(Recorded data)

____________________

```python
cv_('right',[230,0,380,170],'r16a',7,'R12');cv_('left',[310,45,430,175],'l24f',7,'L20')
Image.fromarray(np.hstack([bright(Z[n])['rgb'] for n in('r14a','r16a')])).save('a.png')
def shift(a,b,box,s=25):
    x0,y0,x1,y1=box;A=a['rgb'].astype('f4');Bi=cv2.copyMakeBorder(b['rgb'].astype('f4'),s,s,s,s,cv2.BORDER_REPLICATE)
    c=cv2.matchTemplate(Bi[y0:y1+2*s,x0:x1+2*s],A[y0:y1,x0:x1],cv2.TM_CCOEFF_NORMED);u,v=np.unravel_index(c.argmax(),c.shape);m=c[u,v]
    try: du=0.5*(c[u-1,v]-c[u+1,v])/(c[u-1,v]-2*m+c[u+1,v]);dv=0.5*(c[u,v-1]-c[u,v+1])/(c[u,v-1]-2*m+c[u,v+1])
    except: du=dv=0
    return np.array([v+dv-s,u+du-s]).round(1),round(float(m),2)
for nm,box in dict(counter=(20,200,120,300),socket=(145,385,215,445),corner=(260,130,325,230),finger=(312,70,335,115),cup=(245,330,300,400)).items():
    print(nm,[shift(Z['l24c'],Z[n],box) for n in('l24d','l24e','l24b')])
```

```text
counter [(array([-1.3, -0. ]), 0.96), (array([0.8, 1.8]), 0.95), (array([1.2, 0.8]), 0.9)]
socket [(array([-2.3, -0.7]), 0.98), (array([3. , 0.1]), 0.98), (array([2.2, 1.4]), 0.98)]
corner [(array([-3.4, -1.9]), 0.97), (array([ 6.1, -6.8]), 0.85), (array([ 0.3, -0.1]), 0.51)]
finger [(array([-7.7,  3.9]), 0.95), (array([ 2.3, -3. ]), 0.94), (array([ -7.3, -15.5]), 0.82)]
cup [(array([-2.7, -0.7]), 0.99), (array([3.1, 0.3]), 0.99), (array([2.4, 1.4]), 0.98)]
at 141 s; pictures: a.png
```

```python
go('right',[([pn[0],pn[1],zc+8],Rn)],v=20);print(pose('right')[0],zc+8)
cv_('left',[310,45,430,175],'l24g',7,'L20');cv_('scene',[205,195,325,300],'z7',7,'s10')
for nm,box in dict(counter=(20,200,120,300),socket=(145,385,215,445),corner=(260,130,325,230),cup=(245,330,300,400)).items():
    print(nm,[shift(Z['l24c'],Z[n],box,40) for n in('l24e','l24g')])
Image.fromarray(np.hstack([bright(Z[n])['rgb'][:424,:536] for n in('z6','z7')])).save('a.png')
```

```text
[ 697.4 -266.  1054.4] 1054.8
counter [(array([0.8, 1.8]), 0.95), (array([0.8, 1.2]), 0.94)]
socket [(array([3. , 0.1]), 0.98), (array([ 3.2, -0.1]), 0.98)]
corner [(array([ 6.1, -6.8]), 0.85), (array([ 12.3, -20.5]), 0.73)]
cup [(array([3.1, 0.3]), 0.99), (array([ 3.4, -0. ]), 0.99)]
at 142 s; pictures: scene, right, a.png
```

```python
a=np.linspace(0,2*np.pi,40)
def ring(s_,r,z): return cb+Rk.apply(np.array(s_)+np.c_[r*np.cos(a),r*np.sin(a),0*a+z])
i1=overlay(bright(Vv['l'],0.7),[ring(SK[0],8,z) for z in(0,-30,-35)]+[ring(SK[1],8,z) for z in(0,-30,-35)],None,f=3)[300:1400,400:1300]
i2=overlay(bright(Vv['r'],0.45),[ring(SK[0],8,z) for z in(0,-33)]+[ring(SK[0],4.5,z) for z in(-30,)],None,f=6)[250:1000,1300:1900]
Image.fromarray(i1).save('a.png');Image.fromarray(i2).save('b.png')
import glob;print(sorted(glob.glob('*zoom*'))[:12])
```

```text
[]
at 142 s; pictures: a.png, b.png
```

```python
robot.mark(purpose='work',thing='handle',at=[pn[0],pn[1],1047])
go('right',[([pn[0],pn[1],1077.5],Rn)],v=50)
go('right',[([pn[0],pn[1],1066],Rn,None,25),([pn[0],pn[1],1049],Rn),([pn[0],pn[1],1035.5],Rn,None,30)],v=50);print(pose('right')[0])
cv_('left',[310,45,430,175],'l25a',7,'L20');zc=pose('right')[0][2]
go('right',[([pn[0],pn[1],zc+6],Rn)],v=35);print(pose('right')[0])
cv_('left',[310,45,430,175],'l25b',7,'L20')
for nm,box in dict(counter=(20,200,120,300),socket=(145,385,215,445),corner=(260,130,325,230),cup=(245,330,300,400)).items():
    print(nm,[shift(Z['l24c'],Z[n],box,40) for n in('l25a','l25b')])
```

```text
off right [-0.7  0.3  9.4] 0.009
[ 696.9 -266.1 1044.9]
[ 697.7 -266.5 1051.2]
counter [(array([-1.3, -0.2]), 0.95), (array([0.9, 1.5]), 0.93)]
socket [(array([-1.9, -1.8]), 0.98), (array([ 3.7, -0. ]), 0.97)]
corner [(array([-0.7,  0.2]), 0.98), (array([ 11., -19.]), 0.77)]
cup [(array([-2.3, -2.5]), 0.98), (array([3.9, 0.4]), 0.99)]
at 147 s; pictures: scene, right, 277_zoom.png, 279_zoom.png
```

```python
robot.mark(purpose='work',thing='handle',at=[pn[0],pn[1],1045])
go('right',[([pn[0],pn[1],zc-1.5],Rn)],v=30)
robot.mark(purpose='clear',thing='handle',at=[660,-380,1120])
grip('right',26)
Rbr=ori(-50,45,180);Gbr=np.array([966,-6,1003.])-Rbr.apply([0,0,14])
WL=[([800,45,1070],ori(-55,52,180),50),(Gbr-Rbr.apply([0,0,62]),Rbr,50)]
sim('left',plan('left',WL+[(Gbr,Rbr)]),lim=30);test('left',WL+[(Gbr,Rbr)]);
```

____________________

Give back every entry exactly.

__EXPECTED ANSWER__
```python
cv_('right',[230,0,380,170],'r16a',7,'R12');cv_('left',[310,45,430,175],'l24f',7,'L20')
Image.fromarray(np.hstack([bright(Z[n])['rgb'] for n in('r14a','r16a')])).save('a.png')
def shift(a,b,box,s=25):
    x0,y0,x1,y1=box;A=a['rgb'].astype('f4');Bi=cv2.copyMakeBorder(b['rgb'].astype('f4'),s,s,s,s,cv2.BORDER_REPLICATE)
    c=cv2.matchTemplate(Bi[y0:y1+2*s,x0:x1+2*s],A[y0:y1,x0:x1],cv2.TM_CCOEFF_NORMED);u,v=np.unravel_index(c.argmax(),c.shape);m=c[u,v]
    try: du=0.5*(c[u-1,v]-c[u+1,v])/(c[u-1,v]-2*m+c[u+1,v]);dv=0.5*(c[u,v-1]-c[u,v+1])/(c[u,v-1]-2*m+c[u,v+1])
    except: du=dv=0
    return np.array([v+dv-s,u+du-s]).round(1),round(float(m),2)
for nm,box in dict(counter=(20,200,120,300),socket=(145,385,215,445),corner=(260,130,325,230),finger=(312,70,335,115),cup=(245,330,300,400)).items():
    print(nm,[shift(Z['l24c'],Z[n],box) for n in('l24d','l24e','l24b')])
```

```text
counter [(array([-1.3, -0. ]), 0.96), (array([0.8, 1.8]), 0.95), (array([1.2, 0.8]), 0.9)]
socket [(array([-2.3, -0.7]), 0.98), (array([3. , 0.1]), 0.98), (array([2.2, 1.4]), 0.98)]
corner [(array([-3.4, -1.9]), 0.97), (array([ 6.1, -6.8]), 0.85), (array([ 0.3, -0.1]), 0.51)]
finger [(array([-7.7,  3.9]), 0.95), (array([ 2.3, -3. ]), 0.94), (array([ -7.3, -15.5]), 0.82)]
cup [(array([-2.7, -0.7]), 0.99), (array([3.1, 0.3]), 0.99), (array([2.4, 1.4]), 0.98)]
at 141 s; pictures: a.png
```

```python
go('right',[([pn[0],pn[1],zc+8],Rn)],v=20);print(pose('right')[0],zc+8)
cv_('left',[310,45,430,175],'l24g',7,'L20');cv_('scene',[205,195,325,300],'z7',7,'s10')
for nm,box in dict(counter=(20,200,120,300),socket=(145,385,215,445),corner=(260,130,325,230),cup=(245,330,300,400)).items():
    print(nm,[shift(Z['l24c'],Z[n],box,40) for n in('l24e','l24g')])
Image.fromarray(np.hstack([bright(Z[n])['rgb'][:424,:536] for n in('z6','z7')])).save('a.png')
```

```text
[ 697.4 -266.  1054.4] 1054.8
counter [(array([0.8, 1.8]), 0.95), (array([0.8, 1.2]), 0.94)]
socket [(array([3. , 0.1]), 0.98), (array([ 3.2, -0.1]), 0.98)]
corner [(array([ 6.1, -6.8]), 0.85), (array([ 12.3, -20.5]), 0.73)]
cup [(array([3.1, 0.3]), 0.99), (array([ 3.4, -0. ]), 0.99)]
at 142 s; pictures: scene, right, a.png
```

```python
a=np.linspace(0,2*np.pi,40)
def ring(s_,r,z): return cb+Rk.apply(np.array(s_)+np.c_[r*np.cos(a),r*np.sin(a),0*a+z])
i1=overlay(bright(Vv['l'],0.7),[ring(SK[0],8,z) for z in(0,-30,-35)]+[ring(SK[1],8,z) for z in(0,-30,-35)],None,f=3)[300:1400,400:1300]
i2=overlay(bright(Vv['r'],0.45),[ring(SK[0],8,z) for z in(0,-33)]+[ring(SK[0],4.5,z) for z in(-30,)],None,f=6)[250:1000,1300:1900]
Image.fromarray(i1).save('a.png');Image.fromarray(i2).save('b.png')
import glob;print(sorted(glob.glob('*zoom*'))[:12])
```

```text
[]
at 142 s; pictures: a.png, b.png
```

```python
robot.mark(purpose='work',thing='handle',at=[pn[0],pn[1],1047])
go('right',[([pn[0],pn[1],1077.5],Rn)],v=50)
go('right',[([pn[0],pn[1],1066],Rn,None,25),([pn[0],pn[1],1049],Rn),([pn[0],pn[1],1035.5],Rn,None,30)],v=50);print(pose('right')[0])
cv_('left',[310,45,430,175],'l25a',7,'L20');zc=pose('right')[0][2]
go('right',[([pn[0],pn[1],zc+6],Rn)],v=35);print(pose('right')[0])
cv_('left',[310,45,430,175],'l25b',7,'L20')
for nm,box in dict(counter=(20,200,120,300),socket=(145,385,215,445),corner=(260,130,325,230),cup=(245,330,300,400)).items():
    print(nm,[shift(Z['l24c'],Z[n],box,40) for n in('l25a','l25b')])
```

```text
off right [-0.7  0.3  9.4] 0.009
[ 696.9 -266.1 1044.9]
[ 697.7 -266.5 1051.2]
counter [(array([-1.3, -0.2]), 0.95), (array([0.9, 1.5]), 0.93)]
socket [(array([-1.9, -1.8]), 0.98), (array([ 3.7, -0. ]), 0.97)]
corner [(array([-0.7,  0.2]), 0.98), (array([ 11., -19.]), 0.77)]
cup [(array([-2.3, -2.5]), 0.98), (array([3.9, 0.4]), 0.99)]
at 147 s; pictures: scene, right, 277_zoom.png, 279_zoom.png
```

```python
robot.mark(purpose='work',thing='handle',at=[pn[0],pn[1],1045])
go('right',[([pn[0],pn[1],zc-1.5],Rn)],v=30)
robot.mark(purpose='clear',thing='handle',at=[660,-380,1120])
grip('right',26)
Rbr=ori(-50,45,180);Gbr=np.array([966,-6,1003.])-Rbr.apply([0,0,14])
WL=[([800,45,1070],ori(-55,52,180),50),(Gbr-Rbr.apply([0,0,62]),Rbr,50)]
sim('left',plan('left',WL+[(Gbr,Rbr)]),lim=30);test('left',WL+[(Gbr,Rbr)]);
```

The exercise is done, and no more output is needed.